Beginning of the last 2-3 months the growth in bond yields (ie, a decrease in their value) poses more questions about the possible reduction of the US stock market. Particularly relevant issue is the fall of the US market against the background of the European stock markets, which reflected a steady monthly demand (in the amount of 10-50 billion Euro) for European equities by non-residents.
Indeed, if we look at earnings growth of stocks (EPS) for the US S & P 500 index and European EU Stocks 600, it becomes clear that the profitability of European companies is restored while the growth of profitability of American companies has turned into a decline. We expect that this trend will continue for another 2-3 quarters: the same term for further drainage and even smoother, but strengthening of the dollar against other major currencies.

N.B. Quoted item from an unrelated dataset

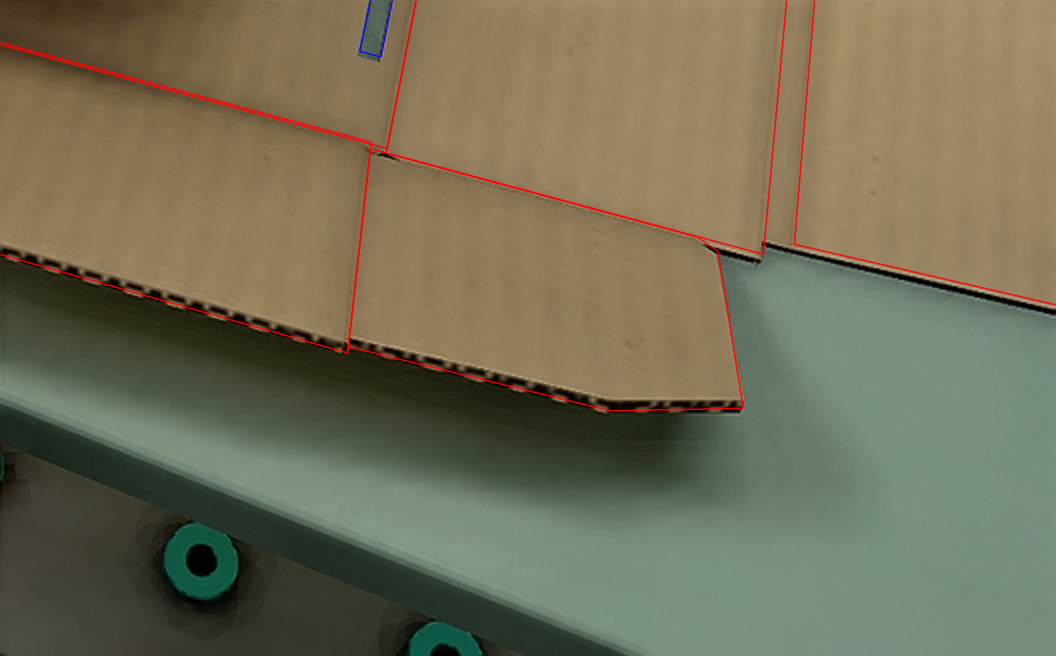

As corporations within the US stock S & P 500 index (ES) profit is expected to fall in annual terms for the first time since Q3 2012. One of the reasons for declining profit performance is a high proportion (46%) of external sales (outside the US) American companies. Against the background of dollar selling expensive goods abroad become more difficult.
Europe, it seems, is going to restore the gap in corporate profits from the US, which was formed since 2009. However, there is an important question. Due to what factors the euro zone will recover its position: by the further devaluation of the euro or by increasing consumer lending recovery? There is concern that further possible devaluation of the euro did not significantly help the export sector of the eurozone to increase its power and income as foreign demand for European goods is still weak. This is confirmed by the latest data from the monthly trade surplus eurozone that differ slightly in a positive way in comparison with 2013 and 2014.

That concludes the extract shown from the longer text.